Porque é que - perguntam amigos, familiares e carteiros preocupadíssimos - eu teimo em submeter-me a certas séries televisivas? Poderia responder-lhes com uma citação do Antigo Testamento, mas é mais fácil explicar que ainda está para surgir um artefacto audiovisual que inclua vulcões, tornados ou ondas gigantes incapaz de suster a minha atenção. Pompeii chegou mais perto do que qualquer outro; três minutos de um inacreditável prólogo filmado com filtros de lente que levariam um produtor de soft-porn italiano dos anos 80 a uma indignada apoplexia seriam provavelmente suficientes para vocês, mas eu Provérbios 12:16, etc, etc, etc.
A única virtude da série é ter providenciado a mais veemente convergência entre forma e conteúdo desde que Kerouac escreveu num rolo de papel higiénico: depois de Pompeii, a expressão filme-catástrofe nunca mais vai ser a mesma. O fosso entre tragédia colectiva e individual é talentosa e originalmente transposto; os planos e os diálogos vão-se acumulando numa maré fumegante, descendo encosta abaixo na nossa direcção; e não há nada que o telespectador possa fazer, a não ser enrolar-se no mármore gelado da sala-de-estar, em posição fetal, à espera de ser sepultado em entulho vesuviano. Alguém me convide para jantar hoje à noite (segundo episódio), se faz favor, ou os turistas de um futuro longínquo terão a oportunidade de visitar a margem sul em busca dos meus restos mortais, ainda com o telecomando e um pacote de maltesers nas mãos petrificadas.

Irrita-me quando esquecem as implicações biográficas do gosto por massa cotovelo (e não sei se já vos disse o quanto gosto de James Wood)

«Like his characters, Gogol was a defensive fantasist. He threw lies around himself like hoops, and danced within them. He was an actor, a liar, a peacock, a salesman of treasures. Friends reported that he was amusing to travel with because he had a great dislike of showing his passport or yielding his name. He liked aliases (Gogel, Gonel, and so on). He irritated others by playing card games he had invented and then changing the rules during play. He became rather selfishly involved with undercooked macaroni cheese, a dish he made again and again for guests.»

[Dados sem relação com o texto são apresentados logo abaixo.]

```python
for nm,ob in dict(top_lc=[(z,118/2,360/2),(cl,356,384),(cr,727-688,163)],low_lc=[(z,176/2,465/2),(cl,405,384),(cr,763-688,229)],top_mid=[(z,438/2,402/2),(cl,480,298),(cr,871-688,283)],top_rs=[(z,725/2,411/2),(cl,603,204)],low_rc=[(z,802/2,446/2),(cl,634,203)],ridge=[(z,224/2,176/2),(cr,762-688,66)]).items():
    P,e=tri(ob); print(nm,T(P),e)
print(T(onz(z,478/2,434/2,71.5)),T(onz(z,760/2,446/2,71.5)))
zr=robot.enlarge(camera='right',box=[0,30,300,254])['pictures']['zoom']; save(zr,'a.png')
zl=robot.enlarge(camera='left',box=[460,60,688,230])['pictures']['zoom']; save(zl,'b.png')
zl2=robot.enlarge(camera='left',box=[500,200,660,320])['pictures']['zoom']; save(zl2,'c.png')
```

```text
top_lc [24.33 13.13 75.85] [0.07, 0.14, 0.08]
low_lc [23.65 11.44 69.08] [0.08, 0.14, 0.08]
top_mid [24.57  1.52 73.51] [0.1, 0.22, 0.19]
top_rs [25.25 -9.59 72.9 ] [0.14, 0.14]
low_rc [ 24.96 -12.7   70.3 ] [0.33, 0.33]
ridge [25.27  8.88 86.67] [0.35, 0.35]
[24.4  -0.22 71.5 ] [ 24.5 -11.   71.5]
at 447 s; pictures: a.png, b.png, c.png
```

(James Wood, "Gogol's Realism", in The Broken Estate: Essays on Literature and Belief)


(Quando morei em Edinburgo, costumava participar num jogo de shots chamado "Go-gol dancing". O jogo era despoletado pelo primeiro cliente da noite (enfim: tarde, manhã... eu tinha uma vida diferente) que se dirigisse ao balcão para pedir uma garrafa de Ochakovo Ruby. Um dos participantes tinha então de se levantar, dançar um boogiezinho, debitar um facto biográfico sobre Gogol e beber um Bloody Bastard. Terão de acreditar na minha palavra quando vos digo que isto era bastante menos decadente do que soa.)

terça-feira, novembro 06, 2007

Pode sinalizar uma deriva para frivolidade, mas o autor do blogue acha que nenhuma altura é má altura para ver Norman Mailer à porrada com Rip Torn



(O diálogo é consistentemente impagável, mas o melhor momento ocorre ao minuto 1:57: 'I'm not hurt.' 'Yes, you are.' 'He's hurtin' worse than me!' Um involuntariamente hilariante making of do incidente pode ser lido aqui. Não sei se este país pode andar para a frente enquanto não existirem provas documentais de uma cena de recreio entre um escritor de renome e um actor semi-canastrão. Os meus candidatos: José Luís Peixoto vs. Rogério Samora. Fica a sugestão.)